“Life for Dry Bones” Mount Olive Lutheran Church Pentecost Sunday Sermon May 19th 2024 – Ezekiel 37:1–14
Mount Olive Lutheran Church / Pr. Ted A. Giese / Sunday May 19th 2024: Day of Pentecost / Ezekiel 37:1–14 “Life for Dry Bones”
The hand of the LORD was upon me, and He brought me out in the Spirit of the LORD and set me down in the middle of the valley; it was full of bones. And He led me around among them, and behold, there were very many on the surface of the valley, and behold, they were very dry. And He said to me, “Son of man, can these bones live?” And I answered, “O Lord GOD, You know.” Then He said to me, “Prophesy over these bones, and say to them, O dry bones, hear the word of the LORD. Thus says the Lord GOD to these bones: Behold, I will cause breath to enter you, and you shall live. And I will lay sinews upon you, and will cause flesh to come upon you, and cover you with skin, and put breath in you, and you shall live, and you shall know that I am the LORD.”
So I prophesied as I was commanded. And as I prophesied, there was a sound, and behold, a rattling, and the bones came together, bone to its bone. And I looked, and behold, there were sinews on them, and flesh had come upon them, and skin had covered them. But there was no breath in them. Then He said to me, “Prophesy to the breath; prophesy, son of man, and say to the breath, Thus says the Lord GOD: Come from the four winds, O breath, and breathe on these slain, that they may live.” So I prophesied as He commanded me, and the breath came into them, and they lived and stood on their feet, an exceedingly great army.
Then He said to me, “Son of man, these bones are the whole house of Israel. Behold, they say, ‘Our bones are dried up, and our hope is lost; we are indeed cut off.’ Therefore prophesy, and say to them, Thus says the Lord GOD: Behold, I will open your graves and raise you from your graves, O My people. And I will bring you into the land of Israel. And you shall know that I am the LORD, when I open your graves, and raise you from your graves, O My people. And I will put My Spirit within you, and you shall live, and I will place you in your own land. Then you shall know that I am the LORD; I have spoken, and I will do it, declares the LORD.”
Let us pray: May the words of my mouth and the meditations of all our hearts be acceptable in Your sight O Lord. Amen.

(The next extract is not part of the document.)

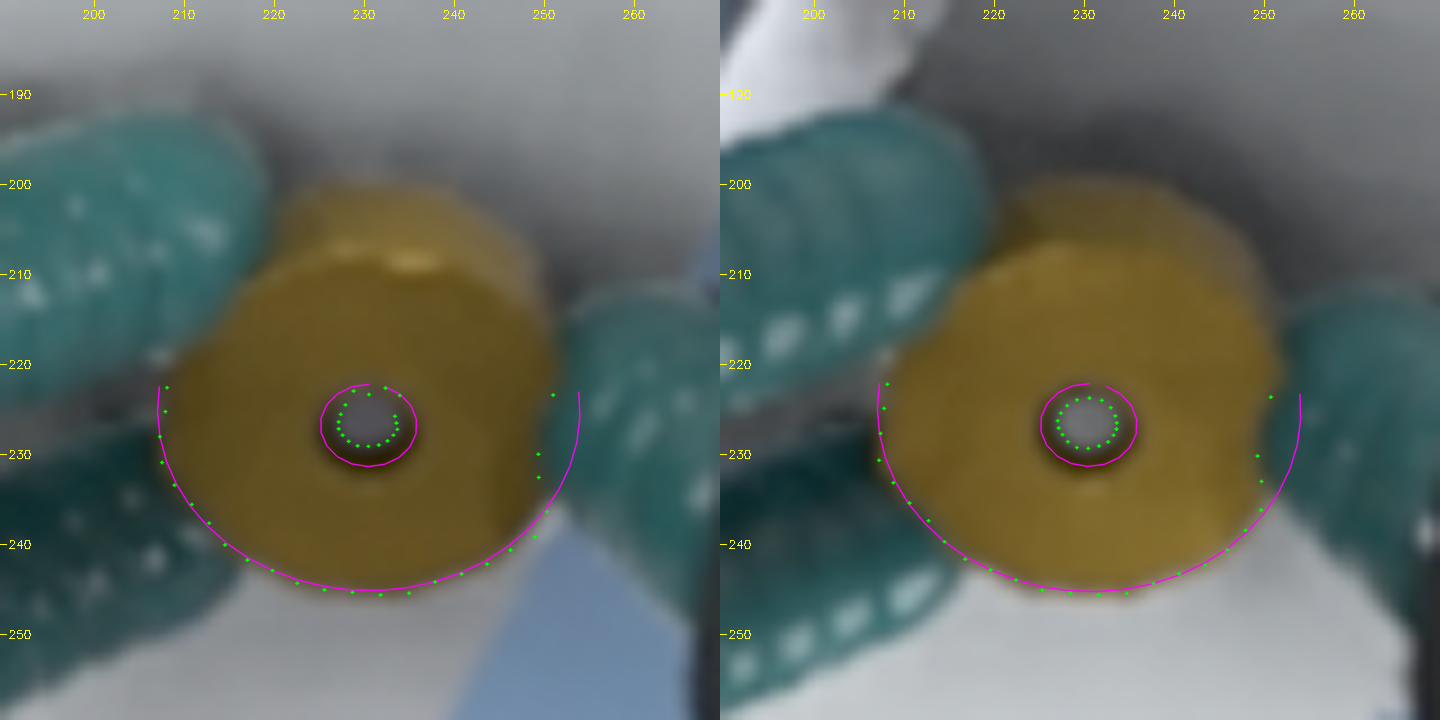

Grace peace and mercy to you from God our Father and from our Lord and Saviour Jesus Christ. Good Christian Friends. “Nothing will be impossible with God.”[1] Now when Jesus came, He found that Lazarus had already been in the tomb four days. Bethany was near Jerusalem, about two miles off, and many of the Jews had come to Martha and Mary to console them concerning their brother. So when Martha heard that Jesus was coming, she went and met Him, but Mary remained seated in the house. Martha said to Jesus, “Lord, if You had been here, my brother would not have died. But even now I know that whatever You ask from God, God will give You.” Jesus said to her, “Your brother will rise again.” Martha said to Him, “I know that he will rise again in the resurrection on The Last Day.” Jesus said to her, “I Am The Resurrection and The Life. Whoever believes in Me, though he die, yet shall he live, and everyone who lives and believes in Me shall never die. Do you believe this?” She said to Him, “Yes, Lord; I believe that You are the Christ, the Son of God, who is coming into the world.”[2]

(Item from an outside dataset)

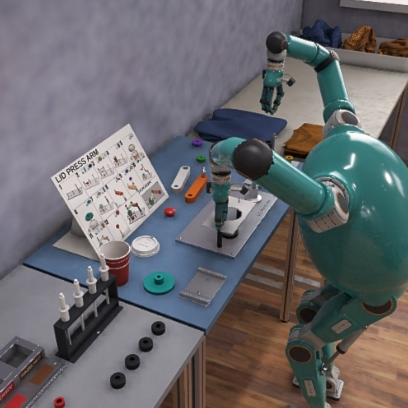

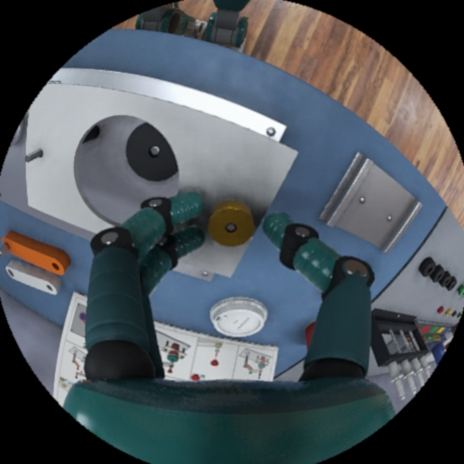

Did you notice a little detail at the beginning of that account of Jesus coming to raise Mary and Martha’s brother Lazarus from the dead? Now when Jesus came, He found that Lazarus had already been in the tomb four days. Jesus had delayed His arrival so that Lazarus would be beyond the length of time the Jewish people of that day believed it was possible to resurrect a person from the dead.[3] They had this idea that the soul lingered near the body for a couple days after death so maybe the soul and the body could be reunited during that time ... but four days? After four days the thought was that it was becoming impossible: that is unless the one doing the resurrecting was God Himself like in the Book of Ezekiel where God asks Ezekiel, “Son of man, can these bones live?” And [Ezekiel] answered, “O Lord GOD, You know.” Then [Ezekiel recounts what God said to him], “Prophesy over these bones, and say to them, O dry bones, hear the word of the LORD. Thus says the Lord GOD to these bones: Behold, I will cause breath to enter you, and you shall live.”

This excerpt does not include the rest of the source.